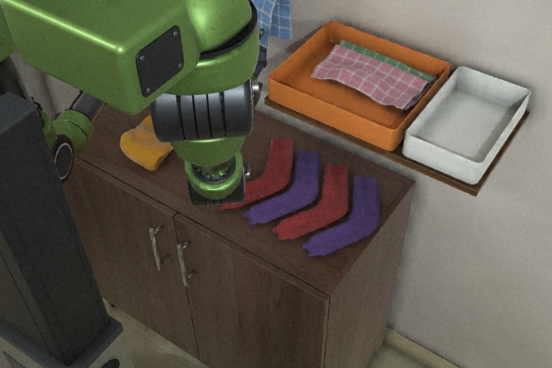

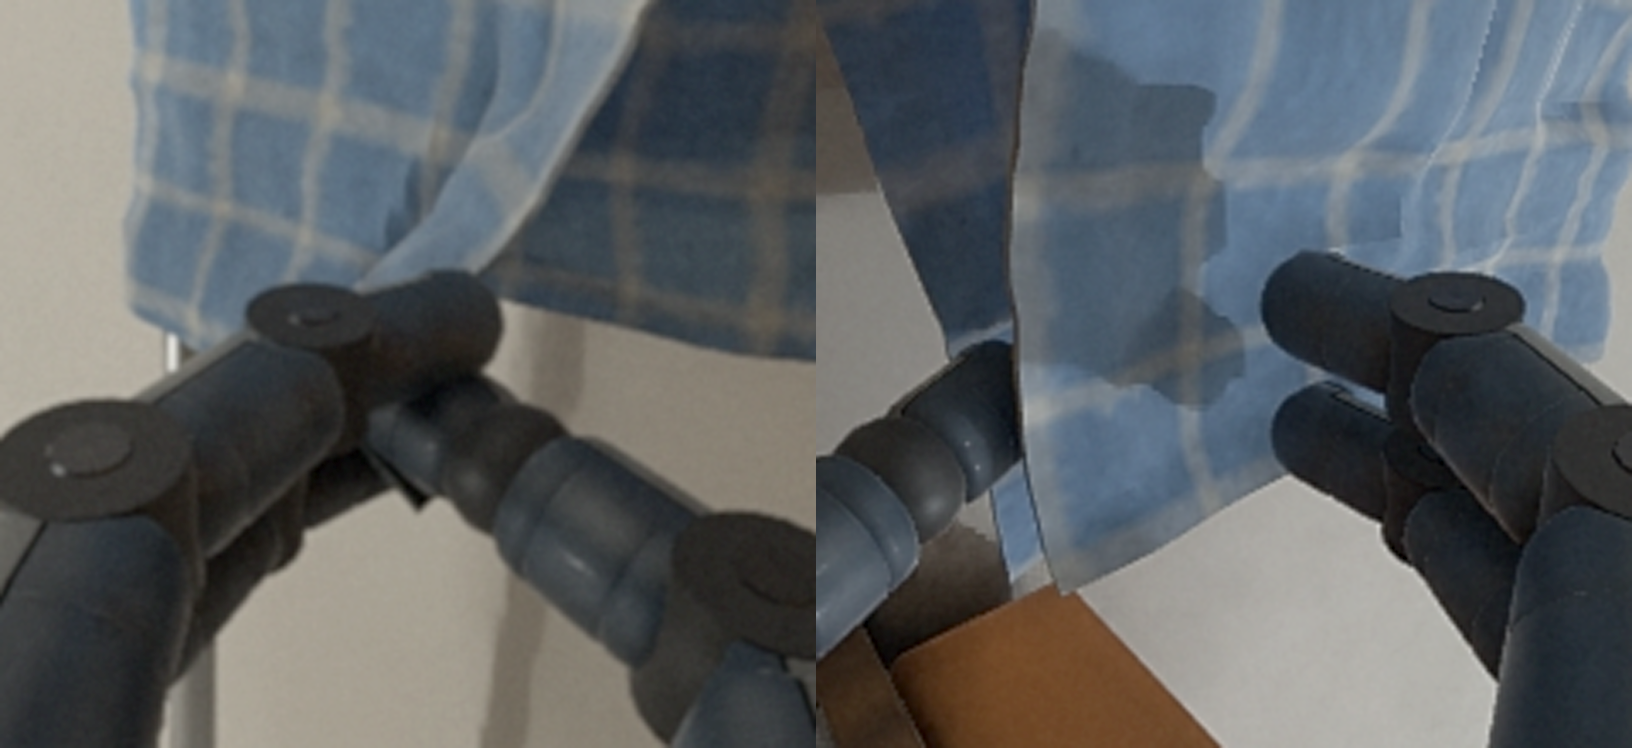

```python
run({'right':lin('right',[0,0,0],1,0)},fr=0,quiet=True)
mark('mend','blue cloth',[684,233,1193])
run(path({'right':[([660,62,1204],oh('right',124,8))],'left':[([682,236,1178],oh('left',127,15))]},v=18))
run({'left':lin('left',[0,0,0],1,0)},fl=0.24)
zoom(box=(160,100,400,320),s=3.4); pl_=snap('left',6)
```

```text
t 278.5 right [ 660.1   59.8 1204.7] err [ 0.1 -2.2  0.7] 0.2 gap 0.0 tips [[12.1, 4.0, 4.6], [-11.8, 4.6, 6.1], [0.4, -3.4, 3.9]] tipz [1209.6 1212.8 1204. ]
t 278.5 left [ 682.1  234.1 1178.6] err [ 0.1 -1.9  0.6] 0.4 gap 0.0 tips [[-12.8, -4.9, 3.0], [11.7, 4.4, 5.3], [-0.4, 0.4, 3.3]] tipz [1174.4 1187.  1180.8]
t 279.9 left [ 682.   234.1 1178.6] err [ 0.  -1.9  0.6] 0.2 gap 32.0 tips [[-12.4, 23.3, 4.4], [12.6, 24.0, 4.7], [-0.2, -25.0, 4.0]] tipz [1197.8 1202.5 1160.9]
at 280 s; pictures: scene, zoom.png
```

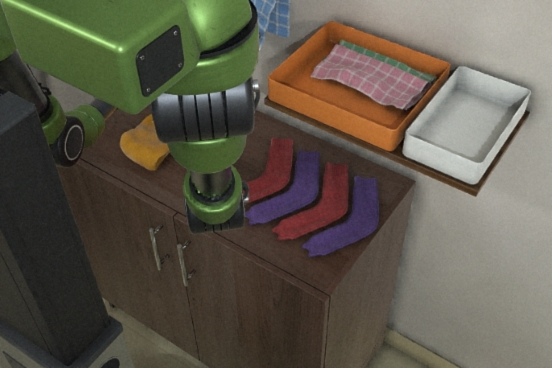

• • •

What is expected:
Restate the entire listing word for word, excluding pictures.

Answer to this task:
```python
run({'right':lin('right',[0,0,0],1,0)},fr=0,quiet=True)
mark('mend','blue cloth',[684,233,1193])
run(path({'right':[([660,62,1204],oh('right',124,8))],'left':[([682,236,1178],oh('left',127,15))]},v=18))
run({'left':lin('left',[0,0,0],1,0)},fl=0.24)
zoom(box=(160,100,400,320),s=3.4); pl_=snap('left',6)
```

```text
t 278.5 right [ 660.1   59.8 1204.7] err [ 0.1 -2.2  0.7] 0.2 gap 0.0 tips [[12.1, 4.0, 4.6], [-11.8, 4.6, 6.1], [0.4, -3.4, 3.9]] tipz [1209.6 1212.8 1204. ]
t 278.5 left [ 682.1  234.1 1178.6] err [ 0.1 -1.9  0.6] 0.4 gap 0.0 tips [[-12.8, -4.9, 3.0], [11.7, 4.4, 5.3], [-0.4, 0.4, 3.3]] tipz [1174.4 1187.  1180.8]
t 279.9 left [ 682.   234.1 1178.6] err [ 0.  -1.9  0.6] 0.2 gap 32.0 tips [[-12.4, 23.3, 4.4], [12.6, 24.0, 4.7], [-0.2, -25.0, 4.0]] tipz [1197.8 1202.5 1160.9]
at 280 s; pictures: scene, zoom.png
```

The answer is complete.